Wednesday, July 22, 2020

Tappan-Zee

I stepped off the train and walked straight into oblivion. It takes days to unravel what Spring wound up, the stress of a city under siege sits in my muscle memory and I dare not trust the cool grass under my bare feet. We pack up the car and drive winding roads into the forest, lose reception, lose electricity, find a small glen with our names on it, build a little home for a few days. I swim in a quiet lake every day, wake to birdsong at dawn. We make fires at night, roast marshmallows and watch the sun set across the ridge. I run around the lake, trekking through forests that look like my childhood and I have just as much fun making it an obstacle course adventure now as in my youth, and perhaps that's what nature is.

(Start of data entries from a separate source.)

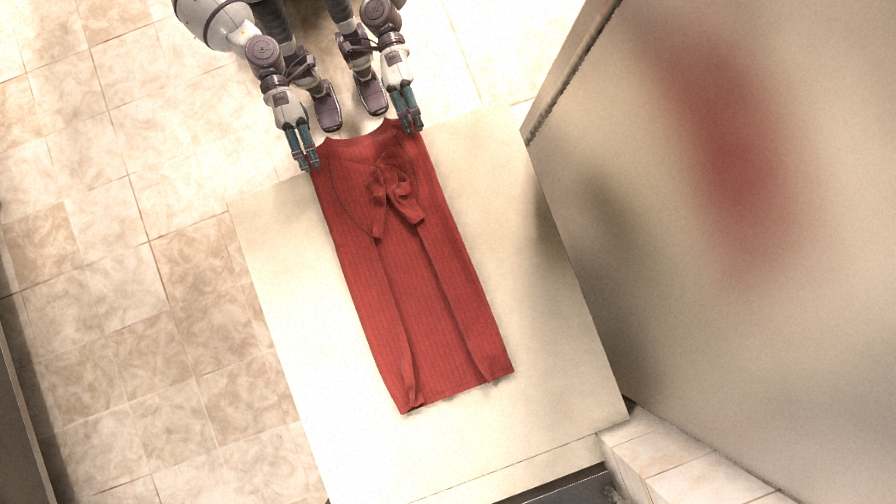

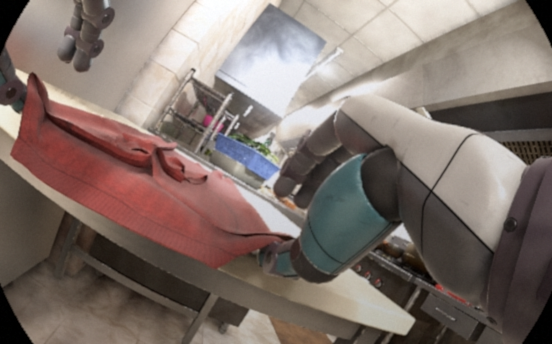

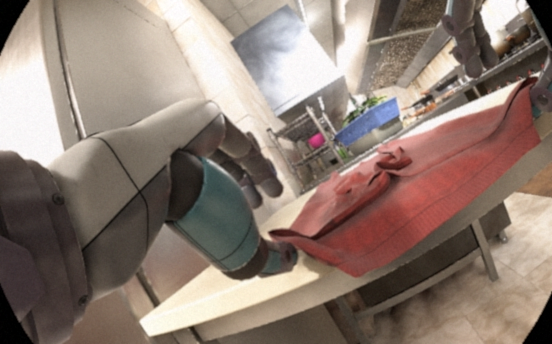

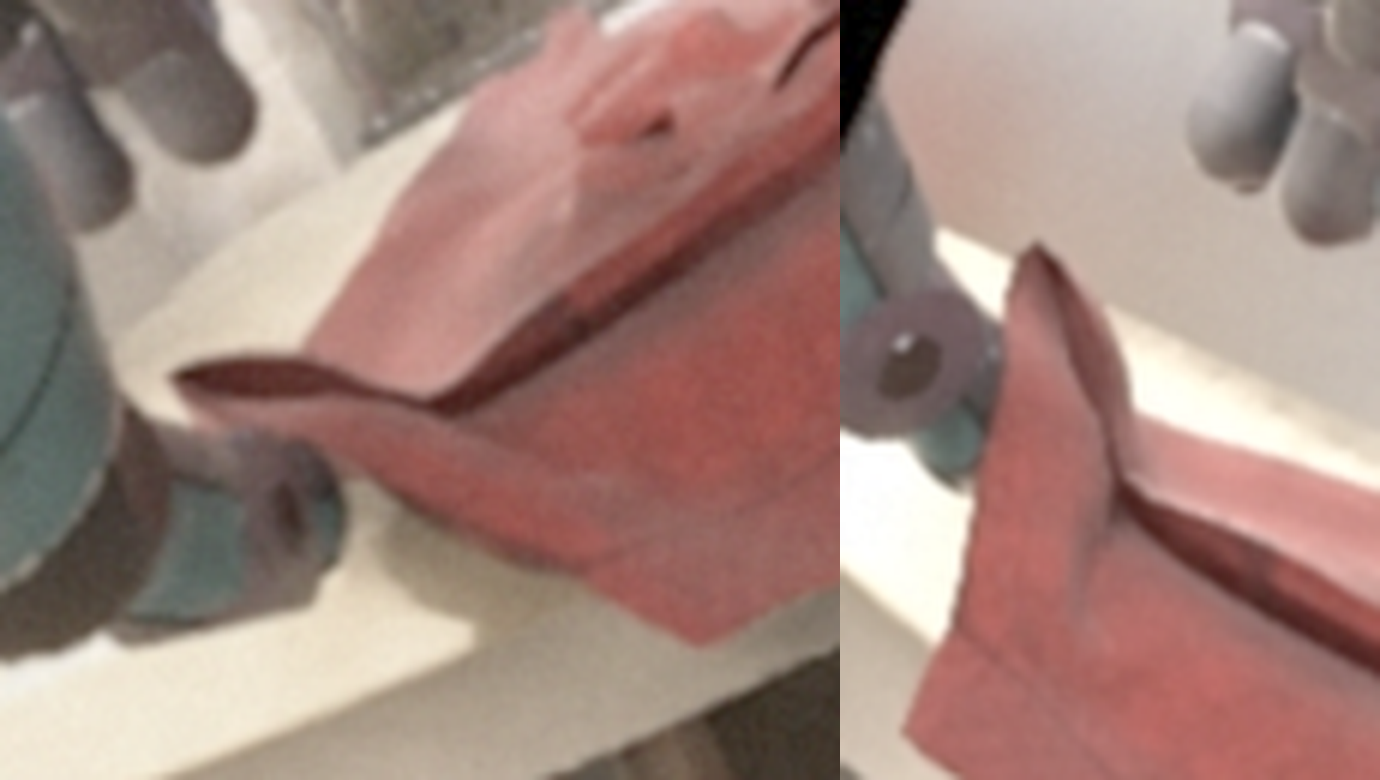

Permission to let yourself play. Permission to believe the whole world is an undiscovered piece of clay between your fingers, that you are insignificant and singular all at once. Perhaps it's only chemical and we never ventured further from our maker than that it will forever call us to it.

On the way back, I select a seat with a view of the river. Watch it lazily snake its way to the ocean, sometimes impossible to distinguish from when the first people settled here, wild and overgrown and comforting. I return to a steaming cauldron of iron and glass, return to concrete and hustle. But I have air in my lungs now I haven't felt in months. I have summer in my skin that will not wash off in the tub.